In his February presentation to Congress, Roche said
the Air Force had deployed about 14,000 airmen to Southwest
Asia for Operation Enduring Freedom and that Air Force
crews had flown about 8,300 of the sorties to that
point.
These requirements were on top of regular deployments,
which included continuing enforcement of the no-fly
zones in northern and southern Iraq and in what used
to be Yugoslavia.
AEFs 7 and 8 were in the window of vulnerability when
the war began.
"In the case of Operation Enduring Freedom, we
drew upon forces from the vulnerable AEFs to fill our
requirements," said Maj. Gen. Timothy A. Peppe,
special assistant to the vice chief of staff for Air
Expeditionary Forces. "There were forces in the
AEF 7/8 that were in the vulnerability period but had
not been deployed.

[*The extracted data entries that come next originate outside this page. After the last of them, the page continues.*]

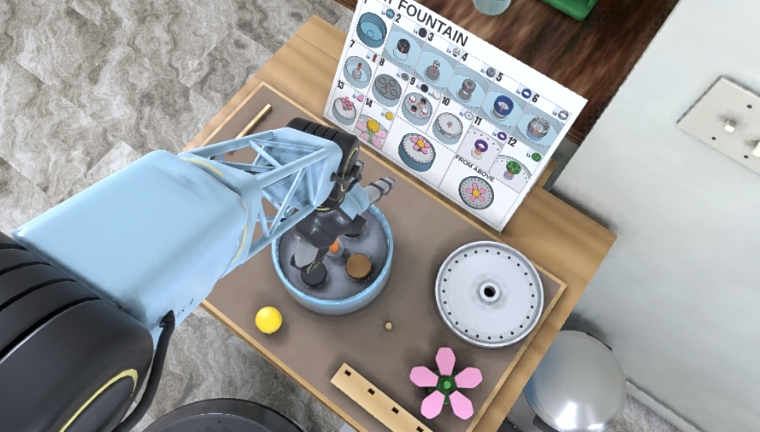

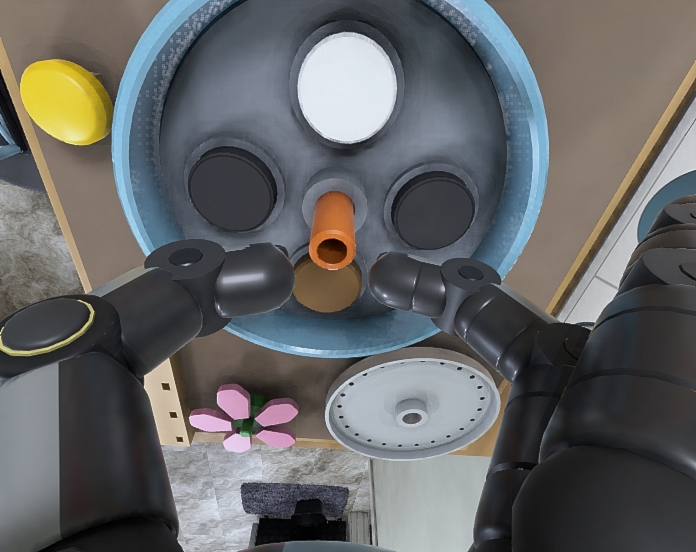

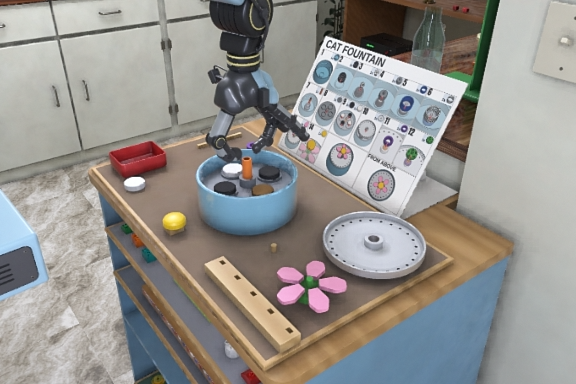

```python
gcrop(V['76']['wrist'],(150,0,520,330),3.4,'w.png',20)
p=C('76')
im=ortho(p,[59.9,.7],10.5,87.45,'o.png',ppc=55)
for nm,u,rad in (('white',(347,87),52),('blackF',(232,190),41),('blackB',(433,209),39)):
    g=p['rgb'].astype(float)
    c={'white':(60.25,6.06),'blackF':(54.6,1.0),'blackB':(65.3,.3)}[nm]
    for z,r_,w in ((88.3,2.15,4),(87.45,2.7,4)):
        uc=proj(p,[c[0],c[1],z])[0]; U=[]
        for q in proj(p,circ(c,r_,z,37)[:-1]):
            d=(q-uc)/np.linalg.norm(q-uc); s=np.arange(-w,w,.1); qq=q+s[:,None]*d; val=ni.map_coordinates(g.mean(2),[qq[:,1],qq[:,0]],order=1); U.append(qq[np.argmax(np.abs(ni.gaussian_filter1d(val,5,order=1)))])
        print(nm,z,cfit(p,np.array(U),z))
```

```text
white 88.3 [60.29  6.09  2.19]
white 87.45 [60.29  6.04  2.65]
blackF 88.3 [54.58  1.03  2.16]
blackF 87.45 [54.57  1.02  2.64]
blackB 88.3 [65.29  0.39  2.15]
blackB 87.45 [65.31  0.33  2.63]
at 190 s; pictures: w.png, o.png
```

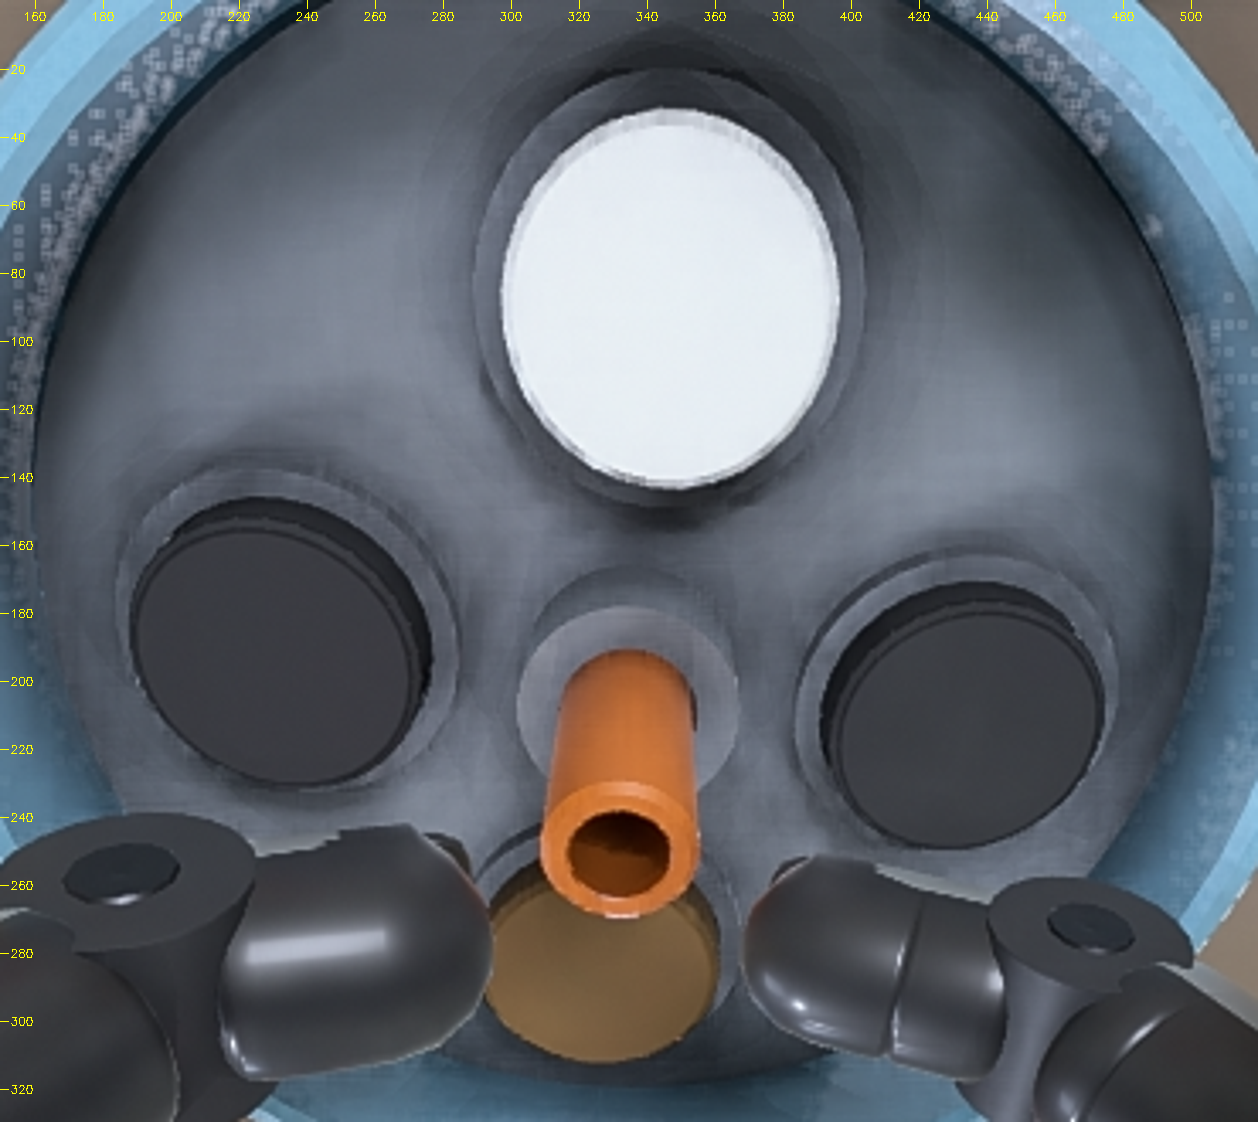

These forces were the first ones
we turned to--as advertised.
"When we ran out of available forces in select
specialties in AEF 7/8 we turned first to the forces
in the on-call AEW. We then reached forward into AEF
9/10 and rolled them forward.
"The most significant impacts were the requirement
to open an unprecedented number of austere bases and
at the same time step up security measures to Force
Protection Condition Charlie at all our bases worldwide.
"This put stress on a small number of career
fields. We had to modify the AEF rotations for approximately
1,600 personnel--who are required to stay longer than
the normal 90 days. Some are staying for 135 days and
a small percent will need to remain for up to 179 days."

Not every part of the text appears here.